Winds are notoriously footloose and hard to predict, but for grid operators keen to keep their customers’ lights on and hold down costs, agreeing on a method to measure the reliability of the fast-growing electricity source is vital.
Policymakers and operators around the world have come up with a range of ways to estimate wind power and a bunch of terms to measure wind power reliability, including capacity credit, capacity value and availability factor.
Capacity value is the proportion of a power plant’s installed capacity that can be absolutely relied upon for security of supply.
For a coal plant that figure is around 85 percent but for wind can range from zero to 30 percent, depending on which methodology you choose.
The range partly reflects actual differences across regions – for example in wind speed, interconnection and the share of wind power in wider generation.
But it also reflects different methods of calculation, and highlights the need for more consistency to avoid blackouts if wind power is over-estimated or spending too much on reserve capacity if it is under-estimated.
Specific measurements are vital to gauge the proportion of installed capacity that can be reasonably relied upon at any one time, whether during predictable demand surges or unexpected events such as an unplanned nuclear outage.
HERE’S THE MATH
Estimating capacity value, whether for variable renewable or conventional coal and gas-fired capacity, provides a systematic way to measure security of supply.
The risk of not meeting demand – called “loss of load” – can be expressed in various ways.
One standard term among grid planners is “Loss of Load Expectation” (LOLE).
According to a recent report by the British energy regulator, Ofgem, LOLE “represents the number of hours per year in which supply is expected to be lower than demand under normal operation of the system. Importantly, this is before any intervention by the System Operator, so does not represent the likelihood of customer disconnections.”
Capacity values are key in estimating the impact of new power plants on LOLE, pinpointing how much of the installed capacity can be relied upon.
In the case of wind, it is estimated to lie in the range of 0-30 percent of installed capacity, compared with more than 80 percent for baseload conventional, gas, coal, nuclear and hydro power.
Ofgem last month calculated the reliability of wind power capacity in its six-year outlook for security of supply.
Britain in the near-term faces a greater risk of limited blackouts than historically, as the country shuts down polluting coal and ageing gas plants.
As a result, Ofgem is interested in capacity values during periods of peak demand, for example in January when heating and lighting needs are higher.
The regulator obtained local wind speeds from a re-analysis of NASA satellite weather data – a standard academic procedure to work around a lack of direct observations of wind power generation.
It converted wind speeds into power generation using observations from a sample of actual wind farms.
It then generated probability distributions for wind power output during peak demand annually through 2019, taking into account a doubling of wind power capacity over the period.
It added expected conventional generation and electricity demand to calculate what it terms the “Equivalent Firm Capacity” of wind power, which it found to be in a range from 17-24 percent of installed capacity.
The range refers to different assumptions for the amount of installed wind power.

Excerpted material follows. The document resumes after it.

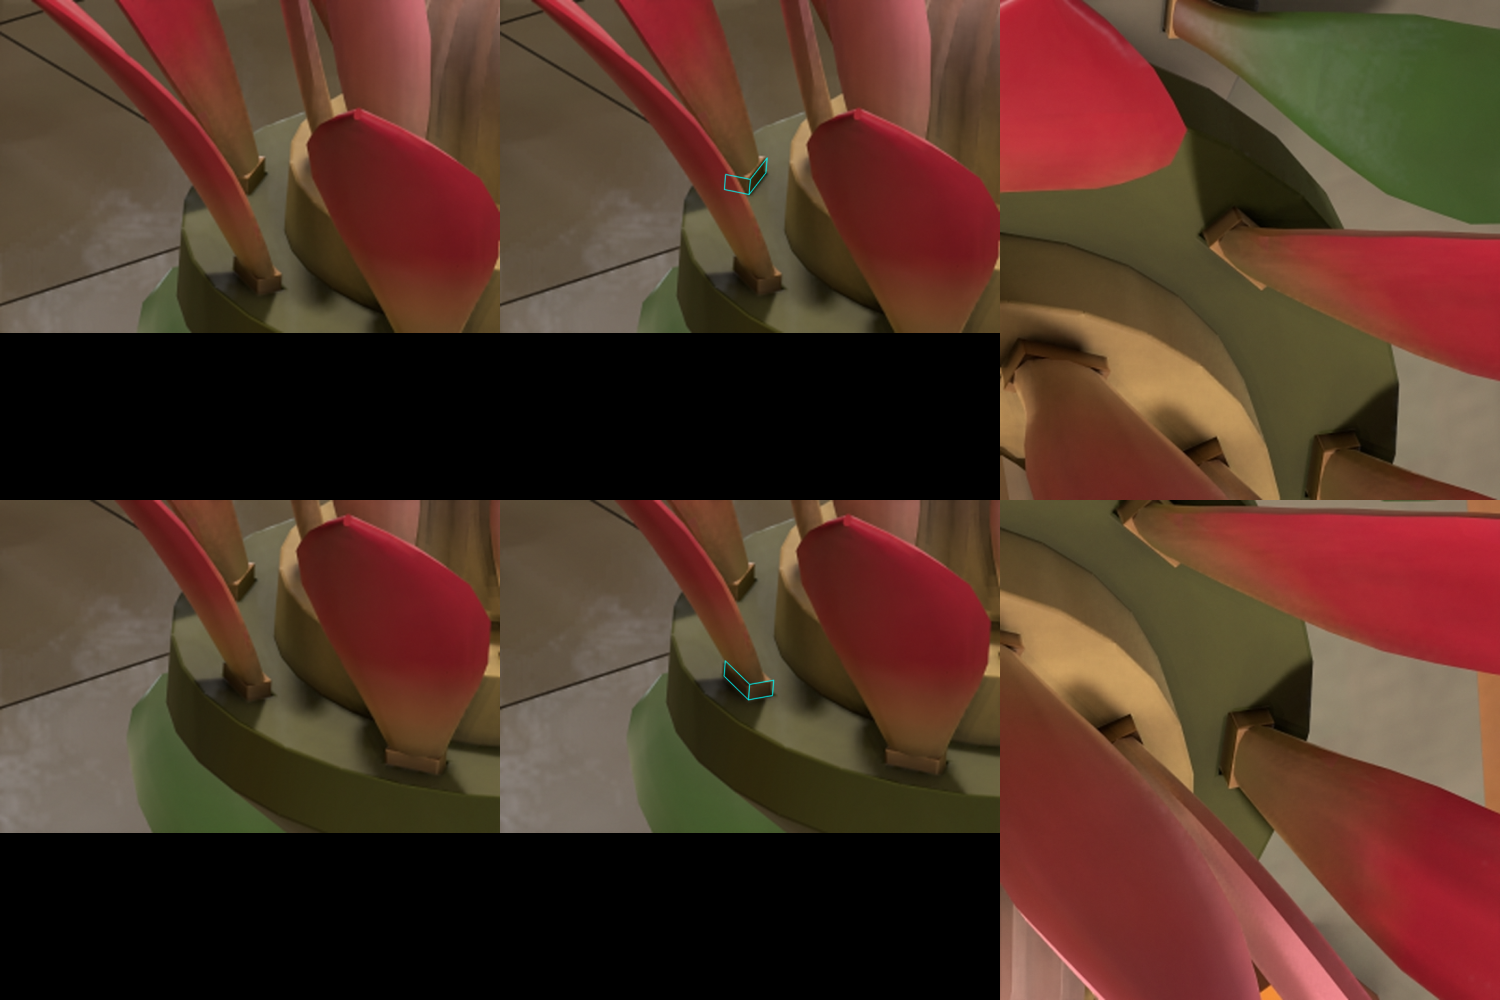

Perhaps paradoxically, the greater the share of wind power in the generation mix the smaller the proportion which can be relied upon, because on still days with no wind there will be a greater risk of a loss of load.
Uncertainty about how to measure wind power capacity values is a concern.
Even within Britain, Ofgem calculated a very different value over the next five years (17-24 percent) than the country’s transmission operator National Grid for the winter of 2011/12 (8 percent).
Ofgem says the National Grid’s calculation method – direct observation of wind power generation – contrasts with its statistical modelling of all supply and demand, and is inappropriate for assessing security of supply.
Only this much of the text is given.